LOS ANGELES — Caitlyn Jenner, the Olympic gold medalist, reality show star and transgender activist, is weighing a run for the U.S. Senate representing California.
"I have considered it. I like the political side of it," Jenner said in a radio interview with New York's AM 970 that aired Sunday, adding that she planned to make a decision within the next six months or so.
"I gotta find out where I can do a better job," she said. "Can I do a better job from the outside, kind of working the perimeter of the political scene, being open to talk to anybody? Or are you better off from the inside, and we are in the process of determining that."

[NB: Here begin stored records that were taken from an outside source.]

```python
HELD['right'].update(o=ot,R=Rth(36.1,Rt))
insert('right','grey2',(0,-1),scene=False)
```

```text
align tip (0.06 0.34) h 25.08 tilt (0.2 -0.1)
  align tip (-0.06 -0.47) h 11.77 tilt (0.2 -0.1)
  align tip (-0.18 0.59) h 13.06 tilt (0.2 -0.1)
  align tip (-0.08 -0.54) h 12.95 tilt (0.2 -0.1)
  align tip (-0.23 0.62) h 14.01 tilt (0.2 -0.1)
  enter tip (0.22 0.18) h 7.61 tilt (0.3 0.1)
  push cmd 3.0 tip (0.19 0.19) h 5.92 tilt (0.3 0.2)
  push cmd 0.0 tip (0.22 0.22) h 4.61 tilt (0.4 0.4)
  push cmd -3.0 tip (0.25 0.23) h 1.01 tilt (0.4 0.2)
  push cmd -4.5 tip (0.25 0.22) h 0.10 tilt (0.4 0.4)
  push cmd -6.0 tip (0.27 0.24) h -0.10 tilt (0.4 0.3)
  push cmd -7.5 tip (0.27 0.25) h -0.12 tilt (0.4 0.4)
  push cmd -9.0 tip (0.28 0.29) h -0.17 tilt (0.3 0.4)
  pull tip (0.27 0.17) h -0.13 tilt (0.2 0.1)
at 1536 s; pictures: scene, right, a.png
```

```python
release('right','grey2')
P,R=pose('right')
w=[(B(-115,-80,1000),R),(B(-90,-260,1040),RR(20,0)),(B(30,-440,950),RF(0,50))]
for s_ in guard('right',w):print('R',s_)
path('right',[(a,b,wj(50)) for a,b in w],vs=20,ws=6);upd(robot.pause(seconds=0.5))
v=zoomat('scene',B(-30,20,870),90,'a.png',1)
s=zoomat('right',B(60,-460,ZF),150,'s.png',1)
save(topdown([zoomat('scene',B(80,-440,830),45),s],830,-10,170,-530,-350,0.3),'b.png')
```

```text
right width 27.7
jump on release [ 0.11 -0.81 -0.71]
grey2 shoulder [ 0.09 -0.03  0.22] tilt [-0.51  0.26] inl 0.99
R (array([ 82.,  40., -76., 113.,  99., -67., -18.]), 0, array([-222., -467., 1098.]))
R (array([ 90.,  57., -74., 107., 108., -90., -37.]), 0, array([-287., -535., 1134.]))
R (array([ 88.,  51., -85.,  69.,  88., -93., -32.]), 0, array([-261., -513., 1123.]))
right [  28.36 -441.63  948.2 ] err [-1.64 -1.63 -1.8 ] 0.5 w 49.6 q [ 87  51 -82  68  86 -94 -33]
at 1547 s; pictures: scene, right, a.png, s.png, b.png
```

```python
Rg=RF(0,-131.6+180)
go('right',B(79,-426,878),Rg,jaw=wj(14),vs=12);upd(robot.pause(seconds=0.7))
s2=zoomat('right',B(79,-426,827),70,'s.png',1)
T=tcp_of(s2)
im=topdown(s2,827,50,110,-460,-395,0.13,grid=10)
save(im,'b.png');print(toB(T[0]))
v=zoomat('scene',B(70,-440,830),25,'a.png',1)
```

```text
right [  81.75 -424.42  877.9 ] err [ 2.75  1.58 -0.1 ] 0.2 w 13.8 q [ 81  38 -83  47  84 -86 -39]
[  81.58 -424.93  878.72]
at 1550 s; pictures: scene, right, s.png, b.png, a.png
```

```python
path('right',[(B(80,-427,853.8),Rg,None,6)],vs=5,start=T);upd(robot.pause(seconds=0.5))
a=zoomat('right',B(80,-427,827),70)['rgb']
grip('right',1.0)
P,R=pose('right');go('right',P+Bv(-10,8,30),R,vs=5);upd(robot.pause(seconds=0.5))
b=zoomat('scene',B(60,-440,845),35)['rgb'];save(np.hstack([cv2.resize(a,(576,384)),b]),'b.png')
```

Jenner has been in the spotlight for decades — first as Bruce, an Olympic athlete and the long-suffering husband and father in the Kardashian reality television empire, and then as the activist who transitioned to Caitlyn in 2015, becoming one of the most famous transgender voices in the world.
The Malibu resident is a lifelong Republican. The next opportunity to run for Senate will be in 2018, when Democrat Dianne Feinstein is up for re-election. Feinstein, 84, has not yet said if she will run again. No prominent Republican candidate has publicly announced interest in the seat.
Jenner, 67, is a supporter of President Donald Trump, which would likely be an issue in a state the president lost by more than 4 million votes. But Jenner has clashed with Trump over transgender bathroom policy, and has been working to make the Republican Party more inclusive to the LGBTQ community.
In the interview, she said she had plans to meet with Nikki Haley, the United States' ambassador to the United Nations, to discuss the international ramifications for being involved with the LGBTQ community.
"I hope to change the perception of the Republican Party and make it the party of equality," she said, adding that she believes the GOP would be unstoppable if it kept its small-government, fiscally conservative values while being more accepting of people who have not traditionally been part of the party.
In early 2015, Jenner was involved in a four-car accident on Pacific Coast Highway that resulted in the death of one driver.
Authorities declined to file charges, finding that Jenner was complying with the speed limit and not distracted, though driving too fast for road conditions at the time. Jenner has settled at least two civil lawsuits stemming from the accident.
The California Republican Party has a history of electing celebrities, notably President and former Gov. Ronald Reagan, former Gov. Arnold Schwarzenegger, former Palm Springs Mayor and congressman Sonny Bono and former Carmel Mayor Clint Eastwood.
If Jenner runs, she will not be the only famous Republican on the ballot — soap actor and underwear model Antonio Sabato Jr. is running to represent the southern central coast and most of Ventura County in Congress, and singer Kid Rock is toying with running for a Senate seat representing Michigan.